OK this message is just to me, for me to tell me to stop reading this woman's threads as they make me very upset and anxious for OP, picturing her constantly clicking refresh the display and getting some message on MN that will

  1. Prove her without a doubt right
  2. Prove her without a doubt wrong

OP, that message will NEVER APPEAR. Please stop winding yourself up and up and up and up and get some professional help. Call your GP RIGHT NOW. Call a help line. Google jealousy support groups, but GET OFF MN FOR THE DAY. I sure as shit am- sorry for being a bit of a selfish asshole here, but surely other posters here must be getting a bit anxious watching all of this go down and OP not listening to a word...

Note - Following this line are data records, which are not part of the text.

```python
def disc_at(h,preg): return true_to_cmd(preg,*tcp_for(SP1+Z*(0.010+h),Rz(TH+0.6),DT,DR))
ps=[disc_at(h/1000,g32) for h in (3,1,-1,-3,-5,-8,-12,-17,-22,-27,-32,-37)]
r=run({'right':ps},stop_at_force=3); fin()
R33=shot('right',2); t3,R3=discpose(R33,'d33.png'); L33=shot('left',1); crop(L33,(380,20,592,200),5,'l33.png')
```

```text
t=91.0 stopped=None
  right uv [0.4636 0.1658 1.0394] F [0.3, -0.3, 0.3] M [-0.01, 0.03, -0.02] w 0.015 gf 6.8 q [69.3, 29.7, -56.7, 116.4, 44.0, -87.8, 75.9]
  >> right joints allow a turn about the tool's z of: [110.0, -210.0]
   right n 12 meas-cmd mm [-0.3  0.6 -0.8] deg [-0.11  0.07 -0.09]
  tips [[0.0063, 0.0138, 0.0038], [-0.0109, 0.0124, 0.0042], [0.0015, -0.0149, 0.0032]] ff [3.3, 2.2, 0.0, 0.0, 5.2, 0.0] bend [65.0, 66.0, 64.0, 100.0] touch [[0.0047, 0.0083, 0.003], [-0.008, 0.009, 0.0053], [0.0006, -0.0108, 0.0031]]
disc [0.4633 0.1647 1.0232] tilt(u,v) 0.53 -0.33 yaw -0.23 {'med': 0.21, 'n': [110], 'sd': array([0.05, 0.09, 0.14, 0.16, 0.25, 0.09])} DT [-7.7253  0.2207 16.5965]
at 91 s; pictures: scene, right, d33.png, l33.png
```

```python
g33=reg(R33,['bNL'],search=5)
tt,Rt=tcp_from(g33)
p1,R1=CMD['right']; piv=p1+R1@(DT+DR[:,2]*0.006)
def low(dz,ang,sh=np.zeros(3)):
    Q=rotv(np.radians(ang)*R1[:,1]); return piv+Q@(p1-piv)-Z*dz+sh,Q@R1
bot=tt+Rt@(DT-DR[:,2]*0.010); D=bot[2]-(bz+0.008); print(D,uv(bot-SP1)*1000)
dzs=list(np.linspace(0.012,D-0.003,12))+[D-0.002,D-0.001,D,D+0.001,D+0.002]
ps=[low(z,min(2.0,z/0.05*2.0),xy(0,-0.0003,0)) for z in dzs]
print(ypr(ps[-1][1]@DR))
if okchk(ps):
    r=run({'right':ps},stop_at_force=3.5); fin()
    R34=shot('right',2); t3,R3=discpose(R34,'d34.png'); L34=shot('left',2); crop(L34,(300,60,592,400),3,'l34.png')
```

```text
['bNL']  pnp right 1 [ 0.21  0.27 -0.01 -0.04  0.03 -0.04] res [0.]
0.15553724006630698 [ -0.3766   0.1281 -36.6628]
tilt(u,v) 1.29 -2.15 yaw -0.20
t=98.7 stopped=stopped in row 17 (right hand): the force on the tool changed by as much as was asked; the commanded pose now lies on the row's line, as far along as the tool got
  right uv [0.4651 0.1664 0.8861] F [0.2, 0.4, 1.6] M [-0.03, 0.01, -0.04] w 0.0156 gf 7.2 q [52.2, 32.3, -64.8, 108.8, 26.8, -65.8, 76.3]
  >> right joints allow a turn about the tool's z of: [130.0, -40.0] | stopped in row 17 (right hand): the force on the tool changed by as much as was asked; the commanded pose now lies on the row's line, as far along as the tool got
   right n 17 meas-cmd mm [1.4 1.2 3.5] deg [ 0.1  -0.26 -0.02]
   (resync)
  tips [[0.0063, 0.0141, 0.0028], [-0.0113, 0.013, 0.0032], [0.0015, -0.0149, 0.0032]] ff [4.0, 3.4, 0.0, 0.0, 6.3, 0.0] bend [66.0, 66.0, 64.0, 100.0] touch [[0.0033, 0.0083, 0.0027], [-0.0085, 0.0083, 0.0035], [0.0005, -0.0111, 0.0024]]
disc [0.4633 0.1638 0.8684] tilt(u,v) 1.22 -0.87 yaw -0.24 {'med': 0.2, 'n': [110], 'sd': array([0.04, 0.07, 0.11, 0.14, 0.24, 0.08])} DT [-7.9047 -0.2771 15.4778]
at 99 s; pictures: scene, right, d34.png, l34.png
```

Bluntness100 · 12/08/2019 10:26

I have a feeling this one is real unfortunately, I hope I'm wrong though

Ah ok, thanks. It would have been better for her if it was made up, 😔

Beesandcheese · 12/08/2019 10:26

It sounds as though your husband is fanning it by talking about her in such glowing terms, at the same time as talking about seeing you as flawed (jealous and untustworthy). You are behaving over the top jealous, but maybe that's because he has checked out emotionally to go and pursue his outside interest. Pushing hard to get you to leave him so he can blame you.